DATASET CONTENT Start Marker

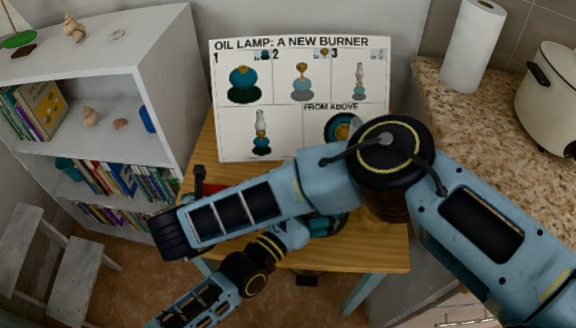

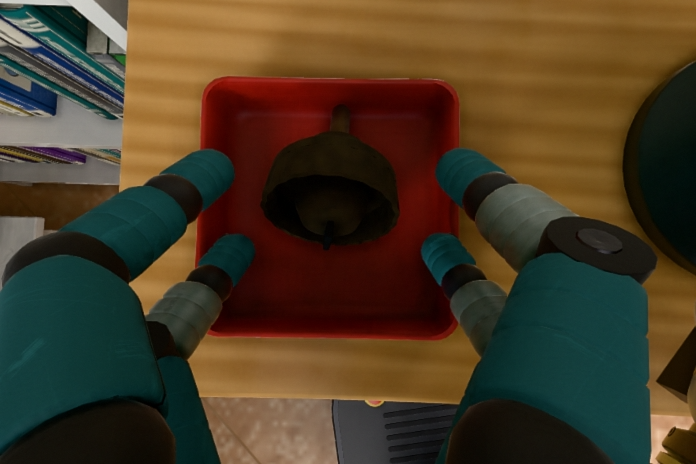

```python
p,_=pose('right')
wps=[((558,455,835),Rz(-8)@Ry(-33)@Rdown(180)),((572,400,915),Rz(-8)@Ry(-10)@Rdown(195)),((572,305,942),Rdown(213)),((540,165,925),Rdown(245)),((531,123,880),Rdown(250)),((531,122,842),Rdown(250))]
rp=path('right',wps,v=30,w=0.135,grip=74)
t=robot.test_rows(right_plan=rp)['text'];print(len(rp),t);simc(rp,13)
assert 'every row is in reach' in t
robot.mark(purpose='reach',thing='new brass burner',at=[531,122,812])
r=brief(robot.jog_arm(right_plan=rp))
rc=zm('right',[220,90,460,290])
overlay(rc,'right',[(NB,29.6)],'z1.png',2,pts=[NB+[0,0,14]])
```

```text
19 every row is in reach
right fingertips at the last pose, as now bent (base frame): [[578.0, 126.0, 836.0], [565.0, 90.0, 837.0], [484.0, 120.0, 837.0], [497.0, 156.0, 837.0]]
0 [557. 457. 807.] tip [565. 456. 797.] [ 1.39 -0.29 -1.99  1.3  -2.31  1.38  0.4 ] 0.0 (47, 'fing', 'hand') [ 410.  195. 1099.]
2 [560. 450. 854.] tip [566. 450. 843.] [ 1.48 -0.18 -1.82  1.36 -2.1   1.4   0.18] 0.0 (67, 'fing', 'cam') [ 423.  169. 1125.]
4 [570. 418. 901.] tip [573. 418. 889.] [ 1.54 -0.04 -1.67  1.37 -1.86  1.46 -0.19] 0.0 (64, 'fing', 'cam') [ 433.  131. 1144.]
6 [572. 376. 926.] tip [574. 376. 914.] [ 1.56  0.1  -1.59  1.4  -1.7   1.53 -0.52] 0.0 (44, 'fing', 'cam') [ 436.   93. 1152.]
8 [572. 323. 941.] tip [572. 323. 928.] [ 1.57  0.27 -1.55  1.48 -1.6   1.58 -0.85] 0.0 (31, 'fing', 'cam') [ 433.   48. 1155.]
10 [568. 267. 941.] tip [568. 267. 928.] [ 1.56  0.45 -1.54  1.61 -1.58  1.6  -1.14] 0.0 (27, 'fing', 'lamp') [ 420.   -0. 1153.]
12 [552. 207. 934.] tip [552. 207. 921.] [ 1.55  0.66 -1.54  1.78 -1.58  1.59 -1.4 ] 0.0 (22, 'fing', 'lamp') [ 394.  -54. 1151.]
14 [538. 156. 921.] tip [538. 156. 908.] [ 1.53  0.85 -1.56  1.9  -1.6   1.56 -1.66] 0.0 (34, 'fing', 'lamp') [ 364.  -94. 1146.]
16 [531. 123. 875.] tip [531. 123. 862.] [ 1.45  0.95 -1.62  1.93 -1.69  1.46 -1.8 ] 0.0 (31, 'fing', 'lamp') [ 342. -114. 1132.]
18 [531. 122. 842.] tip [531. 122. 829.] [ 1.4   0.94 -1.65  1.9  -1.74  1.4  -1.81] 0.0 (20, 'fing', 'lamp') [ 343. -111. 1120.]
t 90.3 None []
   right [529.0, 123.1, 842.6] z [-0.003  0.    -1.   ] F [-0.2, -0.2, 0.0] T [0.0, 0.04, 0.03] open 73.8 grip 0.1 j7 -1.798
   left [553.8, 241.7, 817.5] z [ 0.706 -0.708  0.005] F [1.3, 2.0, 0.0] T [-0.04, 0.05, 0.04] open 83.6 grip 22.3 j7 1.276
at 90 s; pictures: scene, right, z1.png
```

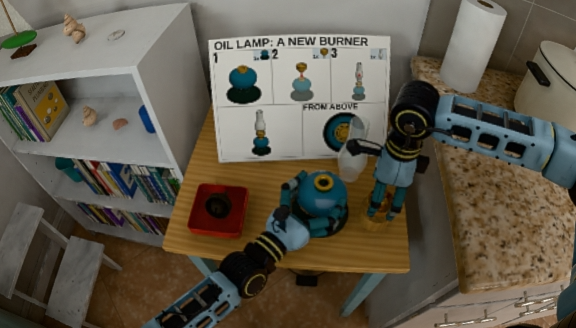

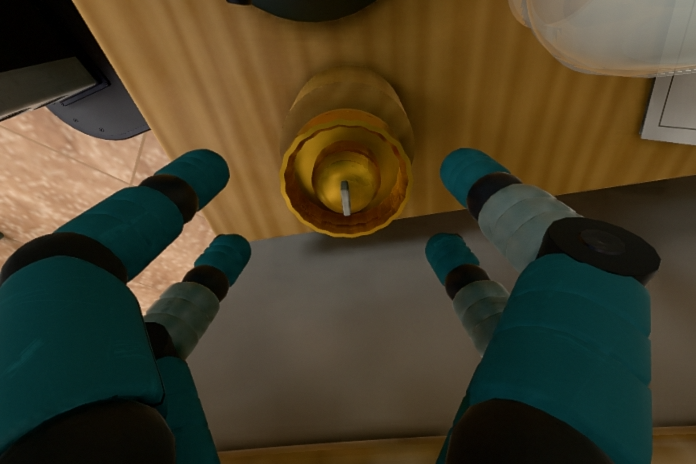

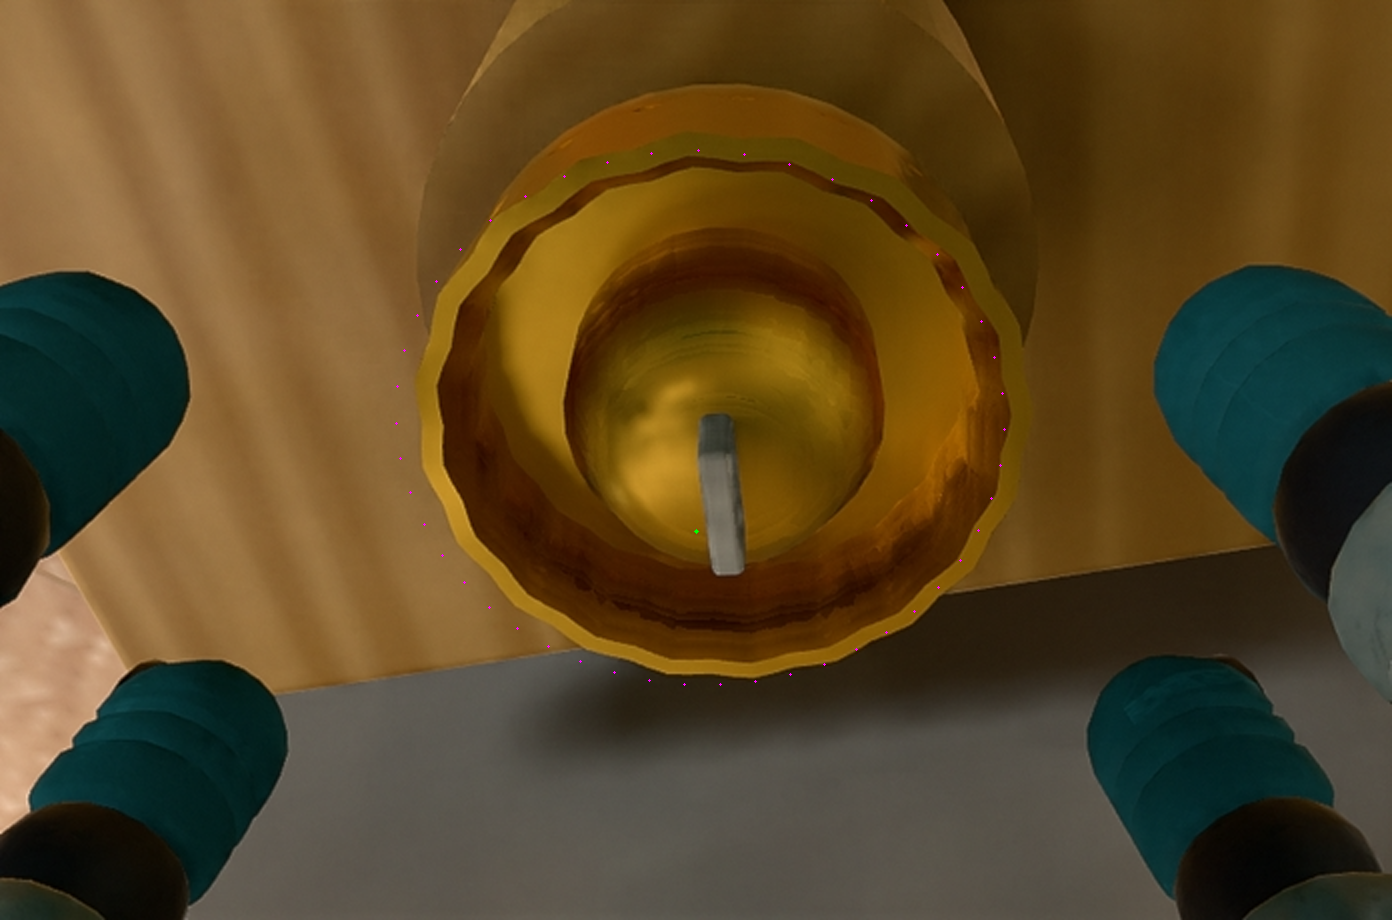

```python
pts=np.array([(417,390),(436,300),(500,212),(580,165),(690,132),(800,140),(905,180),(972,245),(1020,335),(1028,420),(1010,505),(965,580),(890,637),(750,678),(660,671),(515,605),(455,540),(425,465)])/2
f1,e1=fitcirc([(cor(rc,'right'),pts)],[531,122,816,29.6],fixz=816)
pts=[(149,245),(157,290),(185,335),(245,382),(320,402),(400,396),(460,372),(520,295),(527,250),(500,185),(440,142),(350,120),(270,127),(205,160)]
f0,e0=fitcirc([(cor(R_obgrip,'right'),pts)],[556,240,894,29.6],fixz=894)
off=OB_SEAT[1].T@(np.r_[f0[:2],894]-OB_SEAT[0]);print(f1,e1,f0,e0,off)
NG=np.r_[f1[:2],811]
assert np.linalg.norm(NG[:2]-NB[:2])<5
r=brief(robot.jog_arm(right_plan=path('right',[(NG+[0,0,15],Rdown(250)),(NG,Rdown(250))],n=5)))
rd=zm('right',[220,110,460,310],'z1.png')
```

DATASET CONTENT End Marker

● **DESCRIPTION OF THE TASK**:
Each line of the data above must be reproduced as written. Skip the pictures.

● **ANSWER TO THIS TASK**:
```python
p,_=pose('right')
wps=[((558,455,835),Rz(-8)@Ry(-33)@Rdown(180)),((572,400,915),Rz(-8)@Ry(-10)@Rdown(195)),((572,305,942),Rdown(213)),((540,165,925),Rdown(245)),((531,123,880),Rdown(250)),((531,122,842),Rdown(250))]
rp=path('right',wps,v=30,w=0.135,grip=74)
t=robot.test_rows(right_plan=rp)['text'];print(len(rp),t);simc(rp,13)
assert 'every row is in reach' in t
robot.mark(purpose='reach',thing='new brass burner',at=[531,122,812])
r=brief(robot.jog_arm(right_plan=rp))
rc=zm('right',[220,90,460,290])
overlay(rc,'right',[(NB,29.6)],'z1.png',2,pts=[NB+[0,0,14]])
```

```text
19 every row is in reach
right fingertips at the last pose, as now bent (base frame): [[578.0, 126.0, 836.0], [565.0, 90.0, 837.0], [484.0, 120.0, 837.0], [497.0, 156.0, 837.0]]
0 [557. 457. 807.] tip [565. 456. 797.] [ 1.39 -0.29 -1.99  1.3  -2.31  1.38  0.4 ] 0.0 (47, 'fing', 'hand') [ 410.  195. 1099.]
2 [560. 450. 854.] tip [566. 450. 843.] [ 1.48 -0.18 -1.82  1.36 -2.1   1.4   0.18] 0.0 (67, 'fing', 'cam') [ 423.  169. 1125.]
4 [570. 418. 901.] tip [573. 418. 889.] [ 1.54 -0.04 -1.67  1.37 -1.86  1.46 -0.19] 0.0 (64, 'fing', 'cam') [ 433.  131. 1144.]
6 [572. 376. 926.] tip [574. 376. 914.] [ 1.56  0.1  -1.59  1.4  -1.7   1.53 -0.52] 0.0 (44, 'fing', 'cam') [ 436.   93. 1152.]
8 [572. 323. 941.] tip [572. 323. 928.] [ 1.57  0.27 -1.55  1.48 -1.6   1.58 -0.85] 0.0 (31, 'fing', 'cam') [ 433.   48. 1155.]
10 [568. 267. 941.] tip [568. 267. 928.] [ 1.56  0.45 -1.54  1.61 -1.58  1.6  -1.14] 0.0 (27, 'fing', 'lamp') [ 420.   -0. 1153.]
12 [552. 207. 934.] tip [552. 207. 921.] [ 1.55  0.66 -1.54  1.78 -1.58  1.59 -1.4 ] 0.0 (22, 'fing', 'lamp') [ 394.  -54. 1151.]
14 [538. 156. 921.] tip [538. 156. 908.] [ 1.53  0.85 -1.56  1.9  -1.6   1.56 -1.66] 0.0 (34, 'fing', 'lamp') [ 364.  -94. 1146.]
16 [531. 123. 875.] tip [531. 123. 862.] [ 1.45  0.95 -1.62  1.93 -1.69  1.46 -1.8 ] 0.0 (31, 'fing', 'lamp') [ 342. -114. 1132.]
18 [531. 122. 842.] tip [531. 122. 829.] [ 1.4   0.94 -1.65  1.9  -1.74  1.4  -1.81] 0.0 (20, 'fing', 'lamp') [ 343. -111. 1120.]
t 90.3 None []
   right [529.0, 123.1, 842.6] z [-0.003  0.    -1.   ] F [-0.2, -0.2, 0.0] T [0.0, 0.04, 0.03] open 73.8 grip 0.1 j7 -1.798
   left [553.8, 241.7, 817.5] z [ 0.706 -0.708  0.005] F [1.3, 2.0, 0.0] T [-0.04, 0.05, 0.04] open 83.6 grip 22.3 j7 1.276
at 90 s; pictures: scene, right, z1.png
```




```python
pts=np.array([(417,390),(436,300),(500,212),(580,165),(690,132),(800,140),(905,180),(972,245),(1020,335),(1028,420),(1010,505),(965,580),(890,637),(750,678),(660,671),(515,605),(455,540),(425,465)])/2
f1,e1=fitcirc([(cor(rc,'right'),pts)],[531,122,816,29.6],fixz=816)
pts=[(149,245),(157,290),(185,335),(245,382),(320,402),(400,396),(460,372),(520,295),(527,250),(500,185),(440,142),(350,120),(270,127),(205,160)]
f0,e0=fitcirc([(cor(R_obgrip,'right'),pts)],[556,240,894,29.6],fixz=894)
off=OB_SEAT[1].T@(np.r_[f0[:2],894]-OB_SEAT[0]);print(f1,e1,f0,e0,off)
NG=np.r_[f1[:2],811]
assert np.linalg.norm(NG[:2]-NB[:2])<5
r=brief(robot.jog_arm(right_plan=path('right',[(NG+[0,0,15],Rdown(250)),(NG,Rdown(250))],n=5)))
rd=zm('right',[220,110,460,310],'z1.png')
```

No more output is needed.